From 2013 to 2015, a total of 283 patients was included. All patients were treated with first-line TKIs as systemic treatment initially. Thirty-four patients had LM, accounting for 12.0% (34/283) of this cohort. Only four patients in the LM group (11.7%) received CSF study, and three of them showed malignant cells in their CSF. Patients with LM had median overall survival(OS) 26.2 months, whereas patients with brain tumor progression had median OS 42.3 months. (p = 0.002) For patients with LM, the median OS after LM is 5.1 months. Patients with younger age(HR0.63[0.45-0.90], p = 0.01) and initial M1b(HR 2.86[1.81-4.53], p < 0.001) were associated with higher risk or intracranial progression. Among 34 patients, 6 patients received 3rd generation TKI and revealed significant better OS than those without 3rd TKI. (OS 15.3 months vs 3.7 months, p = 0.03).

Conclusions

LM show poor prognosis for patients with EGFR-mutant lung adenocarcinoma, compared with other types of brain metastases. Younger age and initial M1b associated with higher risk.
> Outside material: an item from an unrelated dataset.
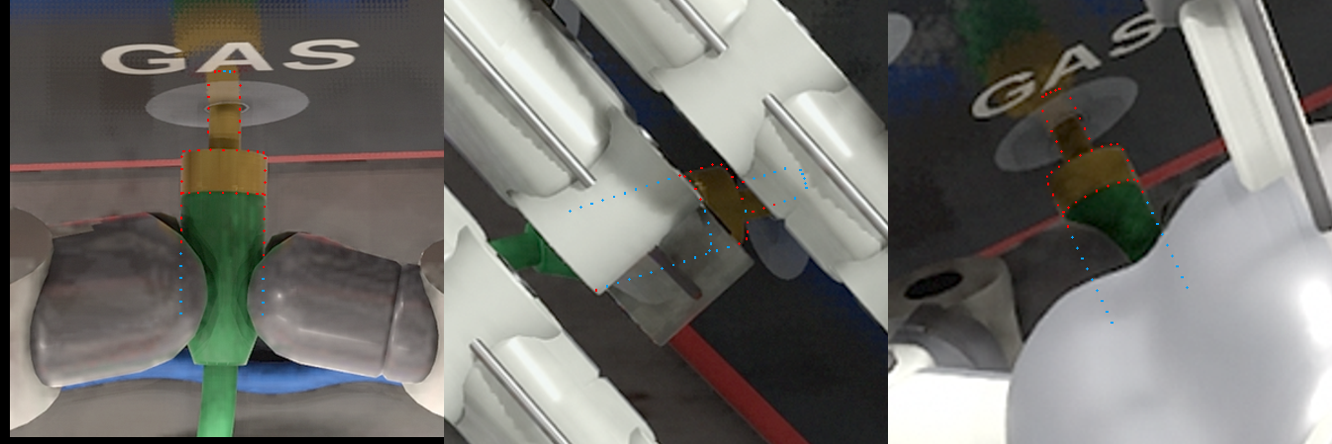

Patients with 3rd generation TKI may bring benefit to these patients.

Clinical trial identification

Editorial acknowledgement

Legal entity responsible for the study

The authors.

Funding

Taipei Veterans General Hospital.

Disclosure

C-H. Chiu: Honoraria (self): AstraZeneca; Honoraria (self): Boehringer Ingelheim; Honoraria (self): Roche. All other authors have declared no conflicts of interest.